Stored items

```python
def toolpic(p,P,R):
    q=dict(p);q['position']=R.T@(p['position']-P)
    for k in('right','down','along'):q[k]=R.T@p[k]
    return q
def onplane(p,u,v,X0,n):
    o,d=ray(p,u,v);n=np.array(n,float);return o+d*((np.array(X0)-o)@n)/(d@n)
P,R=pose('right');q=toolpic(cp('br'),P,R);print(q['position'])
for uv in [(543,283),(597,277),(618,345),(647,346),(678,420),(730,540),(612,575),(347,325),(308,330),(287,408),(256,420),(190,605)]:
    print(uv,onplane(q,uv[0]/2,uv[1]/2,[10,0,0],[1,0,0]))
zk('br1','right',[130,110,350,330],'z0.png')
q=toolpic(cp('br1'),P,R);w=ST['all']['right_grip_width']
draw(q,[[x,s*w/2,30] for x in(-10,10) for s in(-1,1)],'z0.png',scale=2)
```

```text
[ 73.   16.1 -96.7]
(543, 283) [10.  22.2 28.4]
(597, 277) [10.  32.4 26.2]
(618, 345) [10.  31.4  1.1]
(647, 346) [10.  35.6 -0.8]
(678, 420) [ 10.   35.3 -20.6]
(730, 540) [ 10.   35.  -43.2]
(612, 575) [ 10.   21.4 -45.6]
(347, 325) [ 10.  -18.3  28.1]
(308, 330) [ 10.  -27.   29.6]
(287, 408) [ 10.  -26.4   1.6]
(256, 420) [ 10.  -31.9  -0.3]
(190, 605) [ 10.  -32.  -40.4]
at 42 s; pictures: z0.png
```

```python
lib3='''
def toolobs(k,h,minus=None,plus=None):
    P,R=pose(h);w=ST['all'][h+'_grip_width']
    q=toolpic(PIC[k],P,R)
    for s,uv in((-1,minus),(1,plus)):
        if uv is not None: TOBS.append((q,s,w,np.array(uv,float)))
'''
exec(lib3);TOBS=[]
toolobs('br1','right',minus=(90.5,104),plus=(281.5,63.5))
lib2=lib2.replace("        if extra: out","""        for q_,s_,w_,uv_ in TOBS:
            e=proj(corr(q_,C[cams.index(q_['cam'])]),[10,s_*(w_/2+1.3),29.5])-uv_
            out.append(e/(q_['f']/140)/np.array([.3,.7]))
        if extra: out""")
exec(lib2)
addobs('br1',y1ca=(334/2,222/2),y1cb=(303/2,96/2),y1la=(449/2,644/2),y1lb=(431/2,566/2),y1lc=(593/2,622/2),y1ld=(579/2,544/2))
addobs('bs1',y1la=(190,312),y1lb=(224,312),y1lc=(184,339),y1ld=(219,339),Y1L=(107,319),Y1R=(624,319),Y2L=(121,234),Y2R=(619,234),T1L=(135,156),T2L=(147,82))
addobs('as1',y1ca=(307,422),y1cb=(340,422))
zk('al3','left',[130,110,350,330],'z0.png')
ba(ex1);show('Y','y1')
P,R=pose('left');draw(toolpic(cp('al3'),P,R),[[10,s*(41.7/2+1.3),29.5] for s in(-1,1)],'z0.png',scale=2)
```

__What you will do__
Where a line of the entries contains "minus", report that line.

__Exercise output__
def toolobs(k,h,minus=None,plus=None):
    for s,uv in((-1,minus),(1,plus)):
toolobs('br1','right',minus=(90.5,104),plus=(281.5,63.5))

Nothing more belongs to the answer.